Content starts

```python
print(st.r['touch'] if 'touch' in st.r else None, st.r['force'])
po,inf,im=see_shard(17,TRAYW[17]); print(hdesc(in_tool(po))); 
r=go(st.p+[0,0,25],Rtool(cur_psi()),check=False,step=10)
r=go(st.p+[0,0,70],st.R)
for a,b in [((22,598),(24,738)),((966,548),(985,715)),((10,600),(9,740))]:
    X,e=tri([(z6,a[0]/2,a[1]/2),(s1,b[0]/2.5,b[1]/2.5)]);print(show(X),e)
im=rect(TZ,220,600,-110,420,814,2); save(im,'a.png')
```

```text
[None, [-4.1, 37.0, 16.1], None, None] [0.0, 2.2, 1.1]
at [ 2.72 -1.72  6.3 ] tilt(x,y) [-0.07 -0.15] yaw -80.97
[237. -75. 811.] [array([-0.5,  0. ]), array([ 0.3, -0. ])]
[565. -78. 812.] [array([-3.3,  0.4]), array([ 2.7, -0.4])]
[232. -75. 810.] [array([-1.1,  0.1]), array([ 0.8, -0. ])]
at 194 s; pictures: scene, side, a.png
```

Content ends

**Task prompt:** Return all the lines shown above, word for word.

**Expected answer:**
```python
print(st.r['touch'] if 'touch' in st.r else None, st.r['force'])
po,inf,im=see_shard(17,TRAYW[17]); print(hdesc(in_tool(po))); 
r=go(st.p+[0,0,25],Rtool(cur_psi()),check=False,step=10)
r=go(st.p+[0,0,70],st.R)
for a,b in [((22,598),(24,738)),((966,548),(985,715)),((10,600),(9,740))]:
    X,e=tri([(z6,a[0]/2,a[1]/2),(s1,b[0]/2.5,b[1]/2.5)]);print(show(X),e)
im=rect(TZ,220,600,-110,420,814,2); save(im,'a.png')
```

```text
[None, [-4.1, 37.0, 16.1], None, None] [0.0, 2.2, 1.1]
at [ 2.72 -1.72  6.3 ] tilt(x,y) [-0.07 -0.15] yaw -80.97
[237. -75. 811.] [array([-0.5,  0. ]), array([ 0.3, -0. ])]
[565. -78. 812.] [array([-3.3,  0.4]), array([ 2.7, -0.4])]
[232. -75. 810.] [array([-1.1,  0.1]), array([ 0.8, -0. ])]
at 194 s; pictures: scene, side, a.png
```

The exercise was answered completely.